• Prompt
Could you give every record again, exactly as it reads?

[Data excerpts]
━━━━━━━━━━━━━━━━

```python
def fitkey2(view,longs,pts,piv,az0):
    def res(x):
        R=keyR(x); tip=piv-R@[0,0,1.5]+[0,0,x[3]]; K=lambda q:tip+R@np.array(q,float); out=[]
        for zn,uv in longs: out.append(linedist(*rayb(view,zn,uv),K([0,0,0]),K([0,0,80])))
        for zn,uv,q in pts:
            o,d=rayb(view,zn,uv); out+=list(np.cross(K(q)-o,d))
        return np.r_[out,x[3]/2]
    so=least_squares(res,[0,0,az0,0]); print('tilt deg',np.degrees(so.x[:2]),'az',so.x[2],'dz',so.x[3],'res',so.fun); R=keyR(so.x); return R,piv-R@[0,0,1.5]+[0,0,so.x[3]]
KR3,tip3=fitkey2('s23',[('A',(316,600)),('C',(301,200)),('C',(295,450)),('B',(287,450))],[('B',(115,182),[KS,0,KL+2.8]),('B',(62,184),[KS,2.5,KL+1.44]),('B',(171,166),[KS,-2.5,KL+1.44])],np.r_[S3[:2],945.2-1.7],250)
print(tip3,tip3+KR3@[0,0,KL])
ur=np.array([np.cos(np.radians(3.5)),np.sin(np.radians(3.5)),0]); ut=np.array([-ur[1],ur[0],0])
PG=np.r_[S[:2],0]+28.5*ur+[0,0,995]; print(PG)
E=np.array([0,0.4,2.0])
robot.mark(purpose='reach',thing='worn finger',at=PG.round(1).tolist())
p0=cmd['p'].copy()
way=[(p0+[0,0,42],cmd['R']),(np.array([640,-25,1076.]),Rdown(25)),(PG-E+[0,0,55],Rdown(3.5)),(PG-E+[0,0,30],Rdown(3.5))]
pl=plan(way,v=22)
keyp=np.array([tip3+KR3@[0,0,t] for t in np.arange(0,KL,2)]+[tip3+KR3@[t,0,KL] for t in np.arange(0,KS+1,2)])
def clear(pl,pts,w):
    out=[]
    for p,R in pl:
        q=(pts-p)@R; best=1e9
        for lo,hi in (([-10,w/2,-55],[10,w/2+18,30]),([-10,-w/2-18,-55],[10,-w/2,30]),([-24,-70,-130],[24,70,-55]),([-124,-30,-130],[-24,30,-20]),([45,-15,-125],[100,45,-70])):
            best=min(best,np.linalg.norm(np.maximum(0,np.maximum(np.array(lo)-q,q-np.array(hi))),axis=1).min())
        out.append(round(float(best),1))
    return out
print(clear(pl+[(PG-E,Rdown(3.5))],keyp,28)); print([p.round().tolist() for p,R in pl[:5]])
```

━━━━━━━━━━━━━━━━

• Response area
```python
def fitkey2(view,longs,pts,piv,az0):
    def res(x):
        R=keyR(x); tip=piv-R@[0,0,1.5]+[0,0,x[3]]; K=lambda q:tip+R@np.array(q,float); out=[]
        for zn,uv in longs: out.append(linedist(*rayb(view,zn,uv),K([0,0,0]),K([0,0,80])))
        for zn,uv,q in pts:
            o,d=rayb(view,zn,uv); out+=list(np.cross(K(q)-o,d))
        return np.r_[out,x[3]/2]
    so=least_squares(res,[0,0,az0,0]); print('tilt deg',np.degrees(so.x[:2]),'az',so.x[2],'dz',so.x[3],'res',so.fun); R=keyR(so.x); return R,piv-R@[0,0,1.5]+[0,0,so.x[3]]
KR3,tip3=fitkey2('s23',[('A',(316,600)),('C',(301,200)),('C',(295,450)),('B',(287,450))],[('B',(115,182),[KS,0,KL+2.8]),('B',(62,184),[KS,2.5,KL+1.44]),('B',(171,166),[KS,-2.5,KL+1.44])],np.r_[S3[:2],945.2-1.7],250)
print(tip3,tip3+KR3@[0,0,KL])
ur=np.array([np.cos(np.radians(3.5)),np.sin(np.radians(3.5)),0]); ut=np.array([-ur[1],ur[0],0])
PG=np.r_[S[:2],0]+28.5*ur+[0,0,995]; print(PG)
E=np.array([0,0.4,2.0])
robot.mark(purpose='reach',thing='worn finger',at=PG.round(1).tolist())
p0=cmd['p'].copy()
way=[(p0+[0,0,42],cmd['R']),(np.array([640,-25,1076.]),Rdown(25)),(PG-E+[0,0,55],Rdown(3.5)),(PG-E+[0,0,30],Rdown(3.5))]
pl=plan(way,v=22)
keyp=np.array([tip3+KR3@[0,0,t] for t in np.arange(0,KL,2)]+[tip3+KR3@[t,0,KL] for t in np.arange(0,KS+1,2)])
def clear(pl,pts,w):
    out=[]
    for p,R in pl:
        q=(pts-p)@R; best=1e9
        for lo,hi in (([-10,w/2,-55],[10,w/2+18,30]),([-10,-w/2-18,-55],[10,-w/2,30]),([-24,-70,-130],[24,70,-55]),([-124,-30,-130],[-24,30,-20]),([45,-15,-125],[100,45,-70])):
            best=min(best,np.linalg.norm(np.maximum(0,np.maximum(np.array(lo)-q,q-np.array(hi))),axis=1).min())
        out.append(round(float(best),1))
    return out
print(clear(pl+[(PG-E,Rdown(3.5))],keyp,28)); print([p.round().tolist() for p,R in pl[:5]])
```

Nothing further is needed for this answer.